Estos pueden procesar en milésimas de segundo una cantidad ingente de información y ofrecernos una propuesta aparentemente limpia e imparcial. Sin embargo, esa decisión no tiene por qué ser objetiva y puede ser tan subjetiva como las propias empresas que los han programado. Tienden a la simplificación de las relaciones sociales y como no pueden procesar absolutamente todos los datos que acompañan nuestro devenir cotidiano, eliminan aquellos que no consideran relevantes sustituyendo los más difíciles de obtener por los más simples. Así aparecen los sesgos que ya se han detectado en plataformas como Facebook, que discriminaba a ciertos colectivos a través de su herramienta de anuncios. O Instagram, donde un estudio de la Universidad de Columbia concluía que era más probable que en la aplicación se diese a las mujeres menos visibilidad que a los hombres.

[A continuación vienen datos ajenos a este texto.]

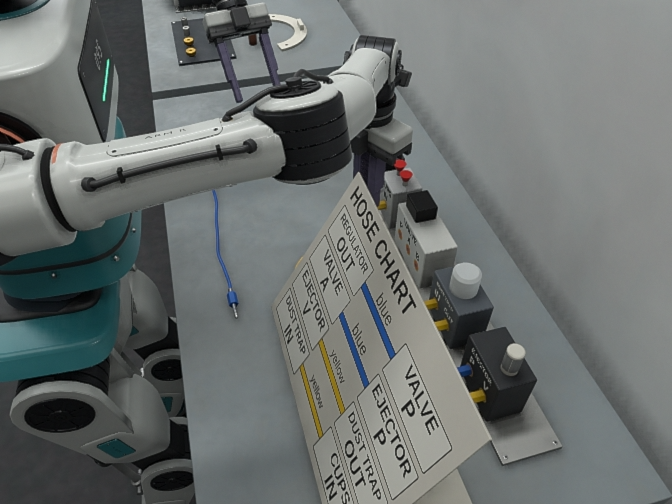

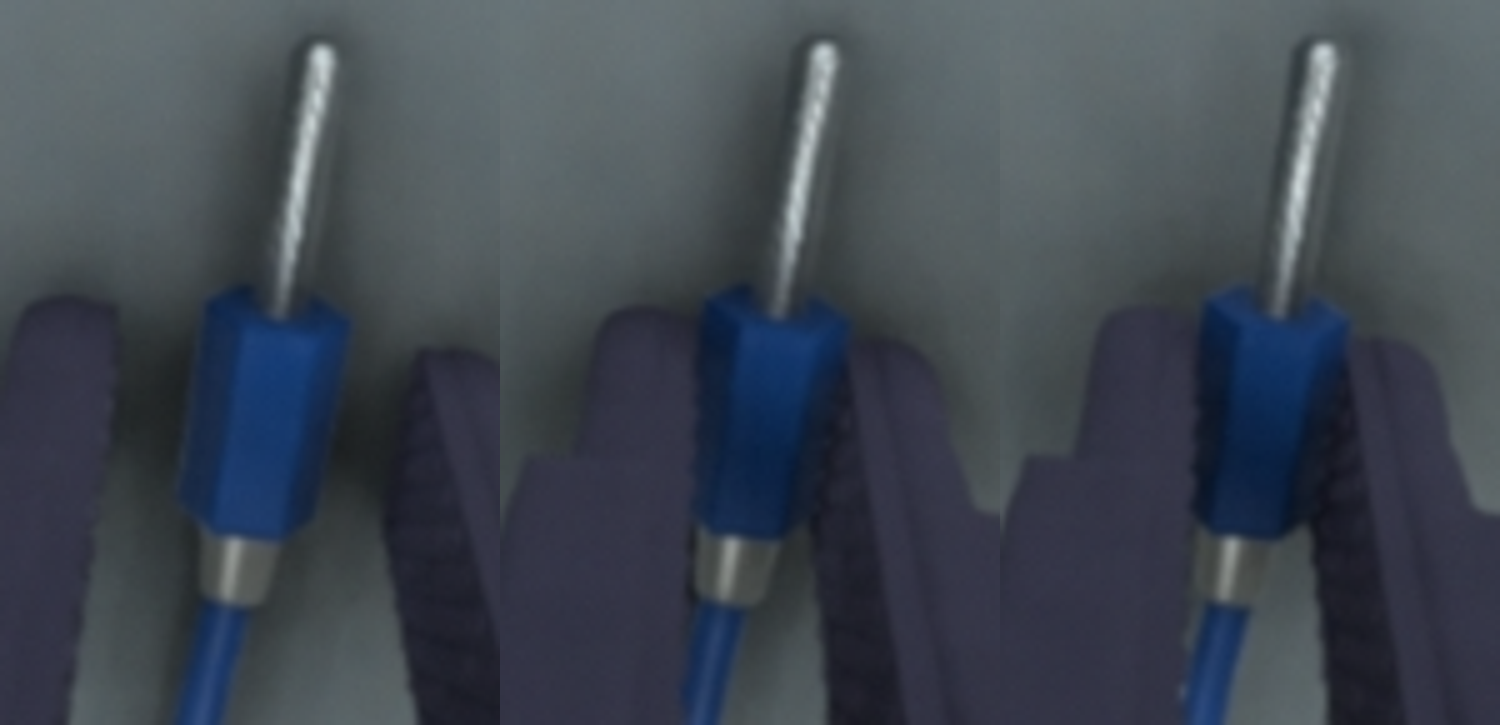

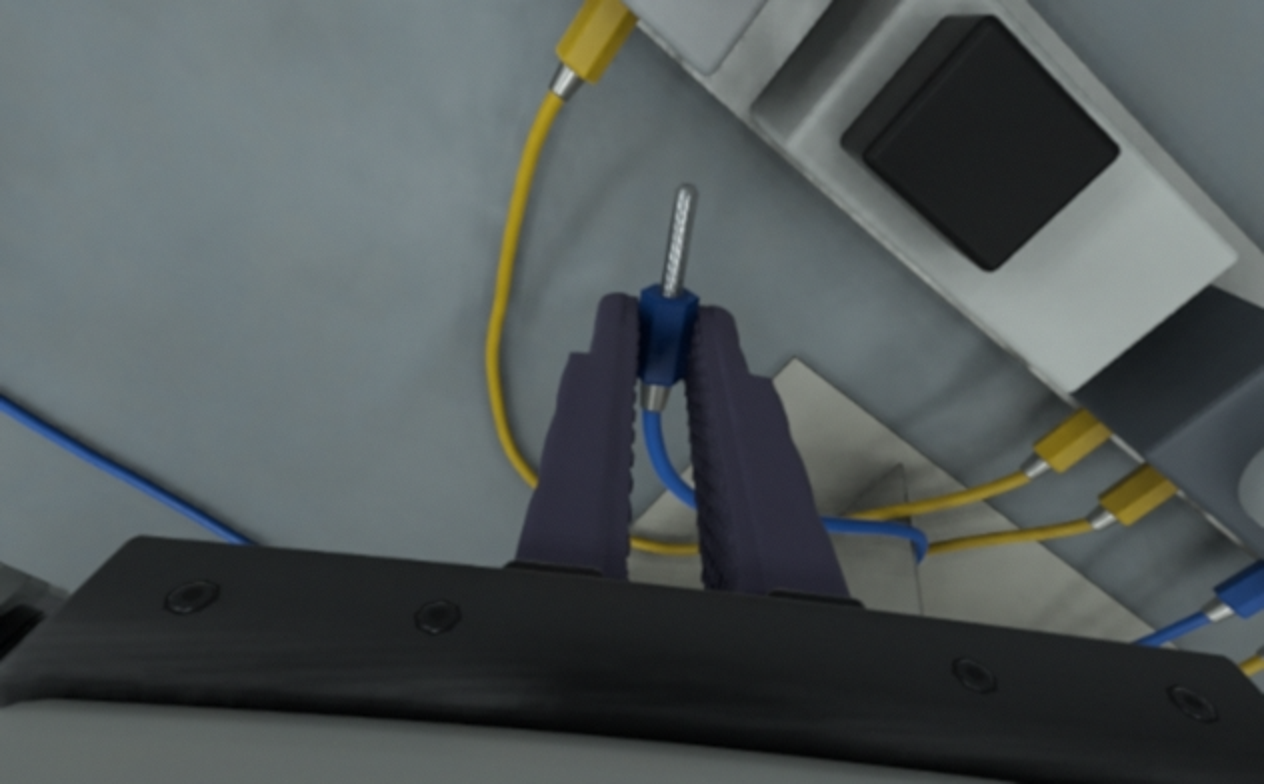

En el pasado, tecnología y sociedad caminaban a prudencial distancia, pero hoy la aplicación de las tecnologías de inteligencia artificial (IA) cada vez a más aspectos cotidianos, tiene evidentes implicaciones jurídicas, socio-económicas y éticas. El debate en torno a estas debe darse sobre cómo lograr que las máquinas inteligentes estén guiadas y orientadas hacia el bien común, lo que supondrá un reto no solo tecnológico sino filosófico.

Las máquinas amenazan con querer imitar a la inteligencia humana, pero como carecen de nuestro esquema de valores (no distingue entre el bien y el mal), actuarán teniendo en cuenta los datos que tengan y su propio aprendizaje. De ahí que los expertos sugieran poner el foco no tanto en estas, sino en las personas que las enseñan.

Mientras tanto, ¿qué podemos hacer los ciudadanos para exigir que la IA que afecta a nuestra vida cotidiana sea más justa? Pues lo primero tomando conciencia de que los algoritmos no son imparciales, sino que como dice Cathy O’Neil, son "opiniones encerradas en matemáticas". Segundo, sentando en el diván a su aprendizaje, para fijar criterios éticos sólidos, con la idea de prevenir asimetrías y buscar la equidad, la transparencia y la responsabilidad, sin sesgos, cajas negras o cualquier otro elemento que ponga en tela de juicio los beneficios que aporta.

El objetivo de los algoritmos no puede ser hacer obsoleta la inteligencia humana, sino potenciarla, porque un algoritmo podría ser superior a un humano, pero nada supera la combinación de humano y algoritmo. En cualquier caso, hay que mantener en nuestro poder el botón rojo de apagado por si se nos presenta la emergencia de tener que desactivar un robot desbocado.